Real-time identification of Pseudomonas aeruginosa direct from clinical samples using a rapid extraction method and polymerase chain reaction (PCR).

Pseudomonas aeruginosa has emerged as one of the most problematic Gram-negative nosocomial pathogens. Bacteremia caused by P. aeruginosa is clinically indistinguishable from other Gram-negative infections although the mortality rate is higher. This microorganism is also inherently resistant to common antibiotics. Standard bacterial identification and susceptibility testing is normally a 48-hour process and difficulty sometimes exists in rapidly and accurately identifying antimicrobial resistance. The Polymerase Chain Reaction (PCR) is a rapid and simple process for the amplification of target DNA sequences. However, many sample preparation methods are unsuitable for the clinical laboratory because they are not cost effective, take too long to perform, or do not provide a good template for PCR. Our goal was to provide same-day results to facilitate rapid diagnosis. In this report, we have utilized our rapid DNA extraction method to generate bacterial DNA direct from clinical samples for PCR. The lower detection level for P. aeruginosa was estimated to be 10 CFU/ml.
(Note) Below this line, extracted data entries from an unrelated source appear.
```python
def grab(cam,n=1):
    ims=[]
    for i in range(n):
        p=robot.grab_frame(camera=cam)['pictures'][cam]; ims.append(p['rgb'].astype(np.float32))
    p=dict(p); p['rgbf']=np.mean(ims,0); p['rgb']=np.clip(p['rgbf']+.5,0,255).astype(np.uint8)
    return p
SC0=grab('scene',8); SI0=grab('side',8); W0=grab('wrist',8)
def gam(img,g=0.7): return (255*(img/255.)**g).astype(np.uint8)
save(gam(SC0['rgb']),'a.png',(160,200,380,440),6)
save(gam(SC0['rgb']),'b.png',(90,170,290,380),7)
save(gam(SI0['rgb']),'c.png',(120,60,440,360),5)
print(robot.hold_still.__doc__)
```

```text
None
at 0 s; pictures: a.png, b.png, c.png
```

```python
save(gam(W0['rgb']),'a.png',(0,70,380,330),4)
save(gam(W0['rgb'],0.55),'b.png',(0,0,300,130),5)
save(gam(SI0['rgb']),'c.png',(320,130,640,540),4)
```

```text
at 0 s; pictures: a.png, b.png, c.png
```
In addition, we wanted to compare the results of a new rapid-cycle DNA thermocycler that uses continuous fluorescence monitoring with the results of standard thermocycling. We tested 40 clinical isolates of P. aeruginosa and 18 non-P. aeruginosa isolates received in a blinded fashion. Coded data revealed that there was 100% correlation in both the rapid-cycle DNA thermocycling and standard thermocycling when compared to standard clinical laboratory results. In addition, total results turn-around time was less than 1 hour. Specific identification of P. aeruginosa was determined using intragenic primer sets for bacterial 16S rRNA and Pseudomonas outer-membrane lipoprotein gene sequences. The total cost of our extraction method and PCR was $2.22 per sample. The accuracy and rapidness of this DNA-extraction method, with its PCR-based identification system, make it an ideal candidate for use in the clinical laboratory.